High: 23° F
Low: 7° F
Conditions: Sunny with unlimited visibility
Ari has started blowing her coat. It doesn’t matter that we still have at least two full months of winter here in Maine, or that it’s super cold outside, or that she’s blanketing the house in fur. She’s a giant, molting mess. She looks terrible, and I think she knows it.
This makes her irritable. And when she’s irritable, she does bad things. Like stealing food out of a backpack. That was zipped. And hanging on a wall hook. In the basement.
To make the caninaturalist feel better (and to save my house from further damage), we’ve set out looking for similar shedding phenomena in nature.
Here’s a sugar maple (Acer saccharum) that’s losing its bark. It looks surprisingly like Ari’s coat. But this is not a great example, since the tree is dead.
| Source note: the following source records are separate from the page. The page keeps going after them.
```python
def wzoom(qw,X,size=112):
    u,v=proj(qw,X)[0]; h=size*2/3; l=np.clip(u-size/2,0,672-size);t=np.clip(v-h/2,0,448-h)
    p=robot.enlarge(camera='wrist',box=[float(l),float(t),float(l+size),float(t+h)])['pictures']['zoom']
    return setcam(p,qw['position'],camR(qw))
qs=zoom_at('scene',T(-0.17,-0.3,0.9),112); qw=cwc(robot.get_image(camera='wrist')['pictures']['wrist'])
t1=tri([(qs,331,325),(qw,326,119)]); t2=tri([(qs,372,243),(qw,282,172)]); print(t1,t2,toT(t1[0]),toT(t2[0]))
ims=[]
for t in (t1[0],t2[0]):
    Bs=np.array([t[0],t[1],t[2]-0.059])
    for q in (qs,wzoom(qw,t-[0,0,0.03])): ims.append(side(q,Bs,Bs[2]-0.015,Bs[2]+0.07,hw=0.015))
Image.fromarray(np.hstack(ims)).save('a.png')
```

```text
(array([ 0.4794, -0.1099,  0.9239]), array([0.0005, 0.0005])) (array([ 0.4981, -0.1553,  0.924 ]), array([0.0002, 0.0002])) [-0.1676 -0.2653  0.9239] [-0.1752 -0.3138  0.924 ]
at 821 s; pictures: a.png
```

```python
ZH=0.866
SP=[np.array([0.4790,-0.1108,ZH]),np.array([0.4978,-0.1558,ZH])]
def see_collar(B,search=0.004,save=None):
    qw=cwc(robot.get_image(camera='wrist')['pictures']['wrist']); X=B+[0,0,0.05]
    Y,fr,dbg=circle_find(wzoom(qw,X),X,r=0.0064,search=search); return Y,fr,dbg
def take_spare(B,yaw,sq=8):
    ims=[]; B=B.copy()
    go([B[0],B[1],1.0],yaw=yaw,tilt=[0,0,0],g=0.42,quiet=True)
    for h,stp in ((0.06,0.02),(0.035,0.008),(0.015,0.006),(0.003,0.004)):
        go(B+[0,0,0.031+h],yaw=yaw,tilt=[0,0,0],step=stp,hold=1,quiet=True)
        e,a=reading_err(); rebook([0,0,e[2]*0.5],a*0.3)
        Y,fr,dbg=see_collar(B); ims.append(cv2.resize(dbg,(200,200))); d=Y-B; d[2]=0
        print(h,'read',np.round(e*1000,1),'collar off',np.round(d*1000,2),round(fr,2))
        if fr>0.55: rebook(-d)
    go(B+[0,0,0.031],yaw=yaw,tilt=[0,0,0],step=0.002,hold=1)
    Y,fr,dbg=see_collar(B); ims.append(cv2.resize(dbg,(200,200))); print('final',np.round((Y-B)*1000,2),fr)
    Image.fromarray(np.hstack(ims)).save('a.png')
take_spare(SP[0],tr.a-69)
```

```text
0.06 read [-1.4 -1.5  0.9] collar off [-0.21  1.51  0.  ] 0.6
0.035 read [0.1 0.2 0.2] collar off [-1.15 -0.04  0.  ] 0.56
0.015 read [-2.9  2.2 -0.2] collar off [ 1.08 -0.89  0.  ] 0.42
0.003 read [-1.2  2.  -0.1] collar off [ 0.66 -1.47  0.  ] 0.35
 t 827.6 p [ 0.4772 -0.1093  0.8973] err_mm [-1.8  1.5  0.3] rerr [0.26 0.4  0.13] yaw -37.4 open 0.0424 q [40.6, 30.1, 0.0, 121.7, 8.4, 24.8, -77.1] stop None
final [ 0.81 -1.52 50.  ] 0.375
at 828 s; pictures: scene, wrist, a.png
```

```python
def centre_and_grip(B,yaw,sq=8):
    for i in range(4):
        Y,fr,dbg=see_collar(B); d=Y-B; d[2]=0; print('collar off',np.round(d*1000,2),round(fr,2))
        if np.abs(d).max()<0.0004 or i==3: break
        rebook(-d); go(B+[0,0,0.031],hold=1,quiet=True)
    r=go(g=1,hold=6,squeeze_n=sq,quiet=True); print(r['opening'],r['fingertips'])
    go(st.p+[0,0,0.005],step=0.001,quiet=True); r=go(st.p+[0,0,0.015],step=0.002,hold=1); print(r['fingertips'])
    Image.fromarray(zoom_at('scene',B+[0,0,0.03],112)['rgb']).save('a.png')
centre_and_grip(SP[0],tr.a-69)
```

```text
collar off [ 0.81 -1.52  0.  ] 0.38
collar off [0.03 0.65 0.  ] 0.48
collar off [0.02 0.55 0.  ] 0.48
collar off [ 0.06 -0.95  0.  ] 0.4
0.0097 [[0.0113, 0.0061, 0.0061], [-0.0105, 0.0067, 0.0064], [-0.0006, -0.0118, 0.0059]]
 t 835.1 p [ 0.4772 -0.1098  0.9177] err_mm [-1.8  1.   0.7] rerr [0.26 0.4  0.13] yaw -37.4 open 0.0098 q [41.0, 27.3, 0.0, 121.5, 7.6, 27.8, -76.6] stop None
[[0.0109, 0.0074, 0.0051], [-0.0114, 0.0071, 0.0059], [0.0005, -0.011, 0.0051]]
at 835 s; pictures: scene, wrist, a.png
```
We next consider the staghorn sumac (Rhus typhina). This plant is distinguished by velvety covering on new sprouts, which protects them from the elements. The staghorn also keeps its furry seedpods through a good part of the winter. This time of year, hungry birds pull apart the flowers, eat the seeds, and then deposit them, undigested, where they will later sprout. This process doesn’t appeal to the caninaturalist, who clearly doesn’t care for the idea of a bluejay stopping by to lunch on her coat. So we moved on.
Our third candidate is the cattail (Typha latifolia). Initially, Ari seems resistant to this comparison as well, especially since the only cattails she knows of are attached to the two cats who like to steal her toys and take food out of her dish. Upon further consideration, however, the caninaturalist softens her resistance. Like Ari, the cattail keeps its fur until late winter. As temps start to fluctuate and the sun returns, it loosens its fur-coated seeds and lets them blow out onto the snow, where it will be carried away by melting waters and grow in settling ponds. We’re getting closer. but Ari’s coat problems aren’t about reproduction. So we move on once again.
The winner of the flora molting contest seems to be our last contender, the white birch (Betula papyrifera). Trees like the maple and oak have a corky bark made up of an accordion of texture and grooves. When the sunlight warms the bark and causes it to expand or, conversely, when the temperature plummets and causes it to contract, the pliability of the bark accommodates these changes. Birch doesn’t have this functionality. So instead of shifting, weaker birch bark splits and then sheds the forfeited pieces. New bark grows in its place. This is not an exact match to a shedding dog, but it’s close.
Ari loves birch—ever since a Passamaquoddy medicine man gave her a piece of the bark to chew, she seeks it out and takes a piece for herself whenever we pass a tree. Now that she knows it is blowing its coat too, I wonder if birch bark will still hold the same metaphysical sway.